As I read the Fisher case, the Supreme Court espoused no similar qualification when it considered the slightly misdescribed doctrine of partial insanity. Fisher v. United States, 328 US 463, 90 L ed 1382, 66 S Ct 1318. Indeed the Court indicated that under that principle — had it been recognized in the District of Columbia — Fisher would have been entitled to an instruction on partial insanity. Yet the accused there is revealed by the opinion of the Court to have been a “psychopathic personality,” and neither a psychotic nor a psychoneurotic. Nor does anything exist either in Hopt v. People, 104 US 631, 26 L ed 873, the previous decisions of this Court, or the language of the Manual for Courts-Martial which serves to limit the defense in question to those mental ailments which would suffice in quality and nature to permit a finding of total insanity.

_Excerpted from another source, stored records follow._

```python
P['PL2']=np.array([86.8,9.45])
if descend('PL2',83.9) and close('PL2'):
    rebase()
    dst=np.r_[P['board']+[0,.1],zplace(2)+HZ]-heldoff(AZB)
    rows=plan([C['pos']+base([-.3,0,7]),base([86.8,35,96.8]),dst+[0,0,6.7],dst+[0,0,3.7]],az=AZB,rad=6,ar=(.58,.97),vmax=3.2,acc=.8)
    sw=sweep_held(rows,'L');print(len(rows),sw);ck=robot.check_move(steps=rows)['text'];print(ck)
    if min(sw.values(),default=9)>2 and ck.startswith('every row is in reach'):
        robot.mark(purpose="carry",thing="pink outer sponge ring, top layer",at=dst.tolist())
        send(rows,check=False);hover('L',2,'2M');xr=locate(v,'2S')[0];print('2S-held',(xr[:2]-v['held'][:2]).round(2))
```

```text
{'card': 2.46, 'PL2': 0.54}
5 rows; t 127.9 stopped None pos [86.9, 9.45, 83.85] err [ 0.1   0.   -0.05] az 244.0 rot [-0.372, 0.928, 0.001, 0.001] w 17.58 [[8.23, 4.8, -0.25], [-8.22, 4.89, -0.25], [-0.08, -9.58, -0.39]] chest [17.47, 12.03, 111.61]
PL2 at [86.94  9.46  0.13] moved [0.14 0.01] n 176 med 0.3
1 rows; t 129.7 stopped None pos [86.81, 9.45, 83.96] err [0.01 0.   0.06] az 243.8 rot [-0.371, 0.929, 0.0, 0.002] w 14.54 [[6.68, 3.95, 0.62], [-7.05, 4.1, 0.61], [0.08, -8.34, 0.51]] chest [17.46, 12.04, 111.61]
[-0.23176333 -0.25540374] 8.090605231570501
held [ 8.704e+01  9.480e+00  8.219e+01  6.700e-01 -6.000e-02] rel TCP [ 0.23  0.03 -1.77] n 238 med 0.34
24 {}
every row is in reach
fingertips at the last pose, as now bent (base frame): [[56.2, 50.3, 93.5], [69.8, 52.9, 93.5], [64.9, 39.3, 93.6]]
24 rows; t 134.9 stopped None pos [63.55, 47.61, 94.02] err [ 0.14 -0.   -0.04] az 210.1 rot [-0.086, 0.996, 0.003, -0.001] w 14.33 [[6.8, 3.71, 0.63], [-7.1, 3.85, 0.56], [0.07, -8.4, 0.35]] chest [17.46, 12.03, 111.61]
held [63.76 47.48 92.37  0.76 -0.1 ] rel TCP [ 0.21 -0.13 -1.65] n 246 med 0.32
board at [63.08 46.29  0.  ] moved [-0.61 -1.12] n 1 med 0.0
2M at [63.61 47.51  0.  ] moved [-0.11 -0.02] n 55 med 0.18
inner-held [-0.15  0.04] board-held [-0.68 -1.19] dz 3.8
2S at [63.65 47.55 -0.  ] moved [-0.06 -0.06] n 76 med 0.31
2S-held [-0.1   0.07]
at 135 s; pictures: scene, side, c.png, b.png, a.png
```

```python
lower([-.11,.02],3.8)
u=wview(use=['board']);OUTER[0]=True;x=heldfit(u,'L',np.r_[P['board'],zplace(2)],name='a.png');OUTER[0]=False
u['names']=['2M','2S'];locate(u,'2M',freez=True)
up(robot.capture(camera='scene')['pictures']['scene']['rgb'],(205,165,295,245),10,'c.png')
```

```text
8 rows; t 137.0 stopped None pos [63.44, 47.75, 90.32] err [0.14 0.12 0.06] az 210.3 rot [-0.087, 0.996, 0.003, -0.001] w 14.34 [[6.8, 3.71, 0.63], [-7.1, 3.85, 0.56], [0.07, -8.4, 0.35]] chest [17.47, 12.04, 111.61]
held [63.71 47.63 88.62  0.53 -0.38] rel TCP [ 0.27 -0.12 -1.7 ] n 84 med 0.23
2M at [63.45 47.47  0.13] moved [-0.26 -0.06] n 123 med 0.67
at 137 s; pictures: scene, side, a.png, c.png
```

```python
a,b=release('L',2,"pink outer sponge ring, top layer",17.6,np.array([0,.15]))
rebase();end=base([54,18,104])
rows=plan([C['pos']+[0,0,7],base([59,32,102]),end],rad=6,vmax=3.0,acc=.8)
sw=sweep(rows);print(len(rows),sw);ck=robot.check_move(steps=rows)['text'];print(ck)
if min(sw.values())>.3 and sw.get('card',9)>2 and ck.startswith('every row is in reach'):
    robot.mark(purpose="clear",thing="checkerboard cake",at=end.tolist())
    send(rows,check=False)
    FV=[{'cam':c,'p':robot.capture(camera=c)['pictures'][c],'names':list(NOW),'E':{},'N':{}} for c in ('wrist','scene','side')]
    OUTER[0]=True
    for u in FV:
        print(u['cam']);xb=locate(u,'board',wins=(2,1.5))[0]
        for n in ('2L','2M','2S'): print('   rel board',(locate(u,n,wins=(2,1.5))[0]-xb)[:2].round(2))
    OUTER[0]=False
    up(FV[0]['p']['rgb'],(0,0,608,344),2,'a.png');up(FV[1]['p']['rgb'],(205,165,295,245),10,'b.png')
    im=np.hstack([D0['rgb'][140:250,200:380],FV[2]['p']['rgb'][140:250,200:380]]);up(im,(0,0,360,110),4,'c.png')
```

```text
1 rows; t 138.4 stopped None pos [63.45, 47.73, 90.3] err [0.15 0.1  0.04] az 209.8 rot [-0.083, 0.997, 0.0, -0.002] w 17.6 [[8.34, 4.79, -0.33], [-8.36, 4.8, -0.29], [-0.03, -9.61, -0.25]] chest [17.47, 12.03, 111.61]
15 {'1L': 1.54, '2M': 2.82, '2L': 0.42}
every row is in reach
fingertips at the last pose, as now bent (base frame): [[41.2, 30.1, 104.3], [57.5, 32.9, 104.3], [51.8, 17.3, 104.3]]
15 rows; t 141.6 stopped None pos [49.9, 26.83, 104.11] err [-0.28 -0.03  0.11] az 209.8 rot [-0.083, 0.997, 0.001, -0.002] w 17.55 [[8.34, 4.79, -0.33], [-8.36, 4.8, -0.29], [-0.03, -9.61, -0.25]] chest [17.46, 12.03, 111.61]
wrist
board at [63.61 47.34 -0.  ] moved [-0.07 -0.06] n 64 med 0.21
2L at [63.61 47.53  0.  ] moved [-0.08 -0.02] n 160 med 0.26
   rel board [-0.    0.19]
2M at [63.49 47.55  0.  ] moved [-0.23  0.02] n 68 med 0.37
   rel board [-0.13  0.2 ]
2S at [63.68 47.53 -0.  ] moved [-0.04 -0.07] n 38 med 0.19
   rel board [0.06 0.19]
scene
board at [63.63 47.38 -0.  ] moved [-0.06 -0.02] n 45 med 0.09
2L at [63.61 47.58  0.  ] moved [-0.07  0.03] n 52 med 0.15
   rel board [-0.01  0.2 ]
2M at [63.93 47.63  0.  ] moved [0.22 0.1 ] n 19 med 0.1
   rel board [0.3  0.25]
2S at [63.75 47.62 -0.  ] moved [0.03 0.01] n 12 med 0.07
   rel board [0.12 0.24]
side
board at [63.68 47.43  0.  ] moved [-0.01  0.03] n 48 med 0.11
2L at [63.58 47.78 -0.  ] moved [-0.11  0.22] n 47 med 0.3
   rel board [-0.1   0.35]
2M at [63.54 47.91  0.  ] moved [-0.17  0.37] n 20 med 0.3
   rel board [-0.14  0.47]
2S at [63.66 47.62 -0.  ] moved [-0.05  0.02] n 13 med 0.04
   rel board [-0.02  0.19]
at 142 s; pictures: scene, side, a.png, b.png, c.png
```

I say this is only a possible basis of disagreement with the principal opinion — for I am not entirely sure whether the organ of the Court approves the board’s rationale, but holds it inapplicable to the situation before us, or whether he either rejects it or declines to pass on its correctness. Because of this uncertainty, I have wished to set out my own notions.
VI
All in all, I woftld be much better satisfied if the Carver case were reheard. And so, I suspect, would the field law enforcement authorities of the service concerned — although perhaps for different reasons. The killing here was a particularly vicious one, and they appear to have thought with some reason that — unless the product of legal insanity — it warranted the supreme penalty. Of course, a death sentence may be reimposed following another trial.

 It must not be understood that, despite my disagreement with the mistrial conclusion reached by my associates in the Stringer case, I am out of accord with their result on functional grounds. Instead, I feel as strongly as they possibly can that the motion will serve fully as useful a purpose in military trials as it has long done in civilian proceedings — and, were I a legisla*272tor, I would seek promptly to provide for it. Indeed, a case like the present one serves clearly to demonstrate the supreme utility of the device — or would have done so had the law officer acted appropriately.
In other words, I wholly approve of the use of the motion for mistrial in military practice in terms of a sound, fair and economical trial administration. In Stringer, however — and try as I would — I could not avoid the conclusion that the Uniform Code forbade the course I preferred. And thus I found myself there in the rare and happy judicial situation of having had dearly held views thrust down my throat over my protests — and with no slightest personal responsibility for whatever error may have inhered in the determination. I can only wish that this joyous event had happened in appropriate cases in the past, and will recur if needs be with frequency!